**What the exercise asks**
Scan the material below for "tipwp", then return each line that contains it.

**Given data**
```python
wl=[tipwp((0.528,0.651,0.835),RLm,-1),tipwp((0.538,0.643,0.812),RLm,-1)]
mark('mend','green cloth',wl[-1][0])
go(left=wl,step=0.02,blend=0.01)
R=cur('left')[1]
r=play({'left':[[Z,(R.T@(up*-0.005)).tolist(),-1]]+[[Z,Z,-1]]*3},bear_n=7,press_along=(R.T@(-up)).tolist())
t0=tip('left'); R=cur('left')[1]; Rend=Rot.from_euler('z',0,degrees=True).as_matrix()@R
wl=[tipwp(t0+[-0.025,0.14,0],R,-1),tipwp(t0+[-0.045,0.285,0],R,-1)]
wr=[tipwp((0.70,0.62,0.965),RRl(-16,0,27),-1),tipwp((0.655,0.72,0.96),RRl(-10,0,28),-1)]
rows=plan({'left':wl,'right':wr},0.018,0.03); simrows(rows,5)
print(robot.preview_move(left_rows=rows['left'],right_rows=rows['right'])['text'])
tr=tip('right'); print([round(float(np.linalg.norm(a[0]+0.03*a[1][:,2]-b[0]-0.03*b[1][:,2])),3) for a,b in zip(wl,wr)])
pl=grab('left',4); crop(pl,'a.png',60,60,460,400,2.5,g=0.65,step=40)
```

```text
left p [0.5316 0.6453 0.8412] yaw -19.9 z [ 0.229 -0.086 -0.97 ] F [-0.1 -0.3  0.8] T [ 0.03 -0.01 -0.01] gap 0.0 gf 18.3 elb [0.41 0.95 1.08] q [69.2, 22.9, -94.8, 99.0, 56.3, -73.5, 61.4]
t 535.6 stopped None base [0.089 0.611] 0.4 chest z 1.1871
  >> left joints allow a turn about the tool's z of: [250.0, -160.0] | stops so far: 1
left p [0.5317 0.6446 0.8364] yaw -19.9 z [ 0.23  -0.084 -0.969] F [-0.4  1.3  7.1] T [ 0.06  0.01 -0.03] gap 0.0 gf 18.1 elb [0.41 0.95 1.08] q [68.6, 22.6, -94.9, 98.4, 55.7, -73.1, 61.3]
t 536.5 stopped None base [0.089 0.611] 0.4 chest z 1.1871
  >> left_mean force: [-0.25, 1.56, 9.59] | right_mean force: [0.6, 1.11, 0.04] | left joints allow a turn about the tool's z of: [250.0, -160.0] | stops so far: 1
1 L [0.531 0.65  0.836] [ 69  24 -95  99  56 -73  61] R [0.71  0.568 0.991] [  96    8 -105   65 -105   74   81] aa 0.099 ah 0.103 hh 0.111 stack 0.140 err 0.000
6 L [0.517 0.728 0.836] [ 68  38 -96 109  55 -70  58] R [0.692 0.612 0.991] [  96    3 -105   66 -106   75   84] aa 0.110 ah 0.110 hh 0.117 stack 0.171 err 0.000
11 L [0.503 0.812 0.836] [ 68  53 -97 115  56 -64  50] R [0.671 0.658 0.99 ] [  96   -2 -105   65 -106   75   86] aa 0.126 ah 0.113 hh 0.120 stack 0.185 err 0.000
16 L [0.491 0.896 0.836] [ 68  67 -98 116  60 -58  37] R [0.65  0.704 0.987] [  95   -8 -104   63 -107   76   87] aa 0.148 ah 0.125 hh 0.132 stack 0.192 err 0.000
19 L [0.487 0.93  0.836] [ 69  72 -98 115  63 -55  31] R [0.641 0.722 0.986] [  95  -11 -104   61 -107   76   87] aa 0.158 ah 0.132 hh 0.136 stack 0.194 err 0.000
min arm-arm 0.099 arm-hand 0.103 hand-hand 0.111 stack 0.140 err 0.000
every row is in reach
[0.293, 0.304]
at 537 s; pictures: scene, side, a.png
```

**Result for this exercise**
wl=[tipwp((0.528,0.651,0.835),RLm,-1),tipwp((0.538,0.643,0.812),RLm,-1)]
wl=[tipwp(t0+[-0.025,0.14,0],R,-1),tipwp(t0+[-0.045,0.285,0],R,-1)]
wr=[tipwp((0.70,0.62,0.965),RRl(-16,0,27),-1),tipwp((0.655,0.72,0.96),RRl(-10,0,28),-1)]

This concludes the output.